All Over The Map: How were Lincoln, Mason and Okanogan counties named?
Aug 26, 2022, 9:10 AM | Updated: Jan 19, 2023, 8:59 am
Episode number eight of “County Countdown” – a multi-year, thirteen-part All Over The Map series about the place-name origins of Washington counties and county seats – is the #LMAO edition. In this case, “LMAO,” of course, stands for Lincoln, Mason, and Okanogan counties.
Lincoln County
is in Eastern Washington, northwest of Spokane along US Highway 2. It was created November 24, 1883, from part of Spokane County, and it was named, not surprisingly, after Abraham Lincoln. There was talk at the time of sycophantically naming it “Sprague County” after Northern Pacific Railway president John W. Sprague – who is also a Tacoma co-founder as well as that city’s first mayor.
The county seat is Davenport, which is on Highway 2 west of Reardan, and was named for merchant J.C. Davenport. Rumors are that many people living in the area in 2022 are much more partial to the town’s earlier name: the evocative and poetic “Cottonwood Springs.”
Part of the story gets complicated, as is often the case with local history.
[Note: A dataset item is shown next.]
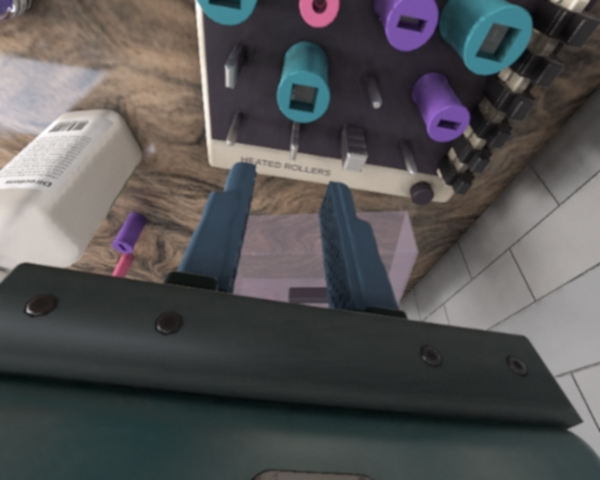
The Lincoln County town of Sprague – a railroad town which was more successful in naming itself for John Sprague – stole the county seat away from Davenport in a dubious election in 1884.
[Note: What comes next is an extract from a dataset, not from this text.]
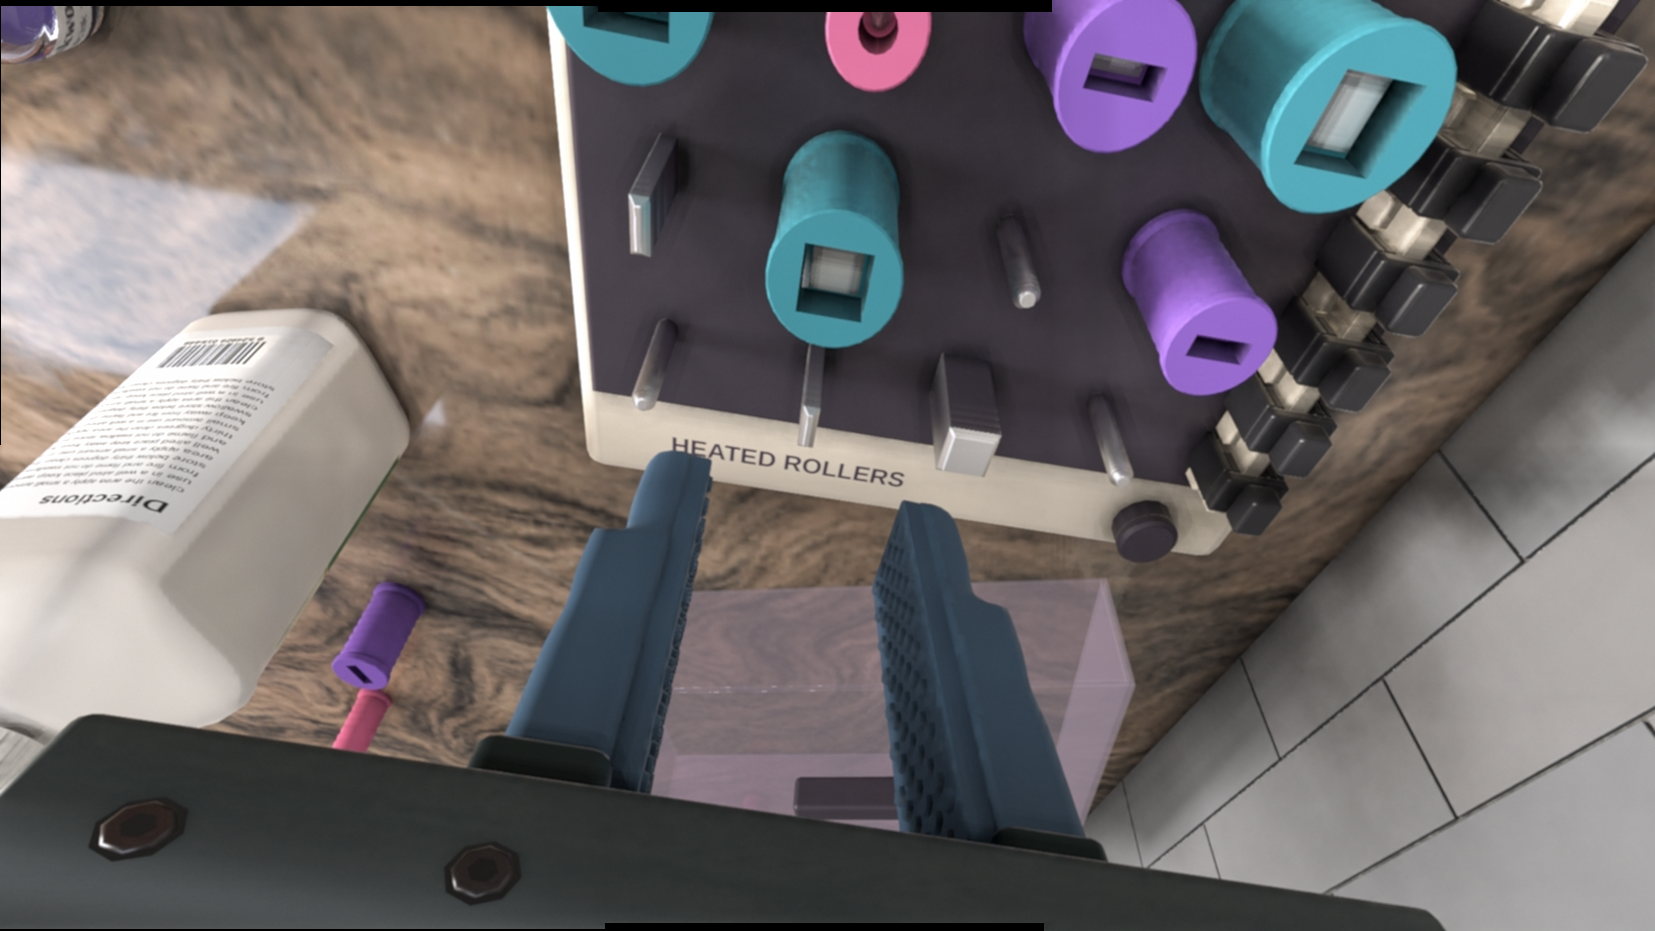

Somehow, the 600 or 700 residents living in Sprague in 1884 cast more than 1,000 votes in favor of moving the county seat there. An old history book from the early 20th-century quotes sources who say those extra votes came from children and from railroad passengers who happened to be traveling through Sprague on election day. After the contested ballot, an armed mob from Sprague – who had been deputized by city officials – descended on Davenport and captured the county records. Davenport won everything back in a process regarded as much fairer in 1896.
Because Davenport is still the county seat, it’s home this year – through Saturday, Aug. 27 – to the 84th edition of the , replete with rides, animals, food, and everything required for a summertime agricultural and cultural celebration.
Also taking place in Davenport – though only Saturday, Aug. 27 – is an all-day event called “Vintage Harvest,” offering free rides on vintage farm equipment dating to more than a hundred years ago. Participants will climb aboard and ride along while skilled farmers harvest “dryland” wheat – that is, not artificially irrigated – which that part of the Evergreen State is famous for.
The organizer of the event is a lifelong Davenport resident: 84-year-old Irene Wilkie. She’s a volunteer for , the official producer of Vintage Harvest.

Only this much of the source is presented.